Growing up in a musical theater family was a special kind of torture
My mother–who had gone to Goodman School of Drama in Chicago before dropping out to marry my father–was a director. And my father, with his beautiful tenor voice, was on stage.
This meant that music and theater were often at the center of our lives. I whiled away many a happy hour turning pages for piano players in darkened theaters, or playing dress up with costumes back stage. And there was always singing, lots and lots of singing.
It also meant that car trips were ALWAYS filled with songs and that my parents had a song for every occasion that should arise. And sing they (we) did.
There was a song for EVERY occasion
Spot the mountains on the way to Western Maryland to visit family? That called for a rousing round of “The bear went over the mountain.”
Headed home and the moon peeps out from behind a tree? In unison they’d launch into “Oh, Mr. Moon.”
Dragging out the croquet set at the grandparents meant “Playing croquet” was soon to follow.
It was a great way to grow up.
But it did mean that even when you weren’t in the mood… when you were feeling grumpy and grumbly and you simply refused to participate… you got sung too.
Gloomy Gus?

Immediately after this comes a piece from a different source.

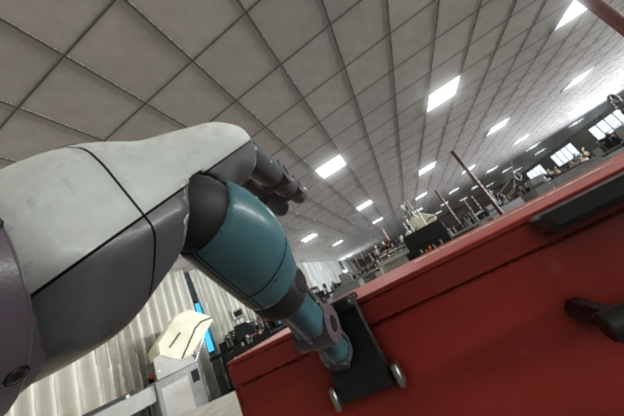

They’d sing, “We’re happy when we’re sad”
One of their favorites to sing when any one of us was being a gloomy Gus was “We’re happy when we’re sad.”
The lyrics went like this…
“We’re happy when we’re sad!
We’re always feeling bad!”
“How are you?”
“We’re happy when we’re sad!”
Of course, apparently no other single solitary soul in this universe has ever heard this song before. Something I quickly learned upon entering “the real world” and being greeted by strange looks whenever I quoted… or gawd forbid sang… it.
A special kind of torture
And until I remembered it today and did some searching I had absolutely no clue where it even came from. For all I knew my parents had made it up simply to torture us (in the most spectacularly fun way possible that I can now sincerely appreciate as an adult, but was a special kind of torture when I was a kid).
But some digging this morning turned up this awesome artifact. An animated short from 1935 called “The Sunshine Makers.”
It was directed by Ted Eshbaugh and Borden picked up the tab. In it a group of grumpy goblins attack a village of sunshiney gnomes, the source of a happiness elixir.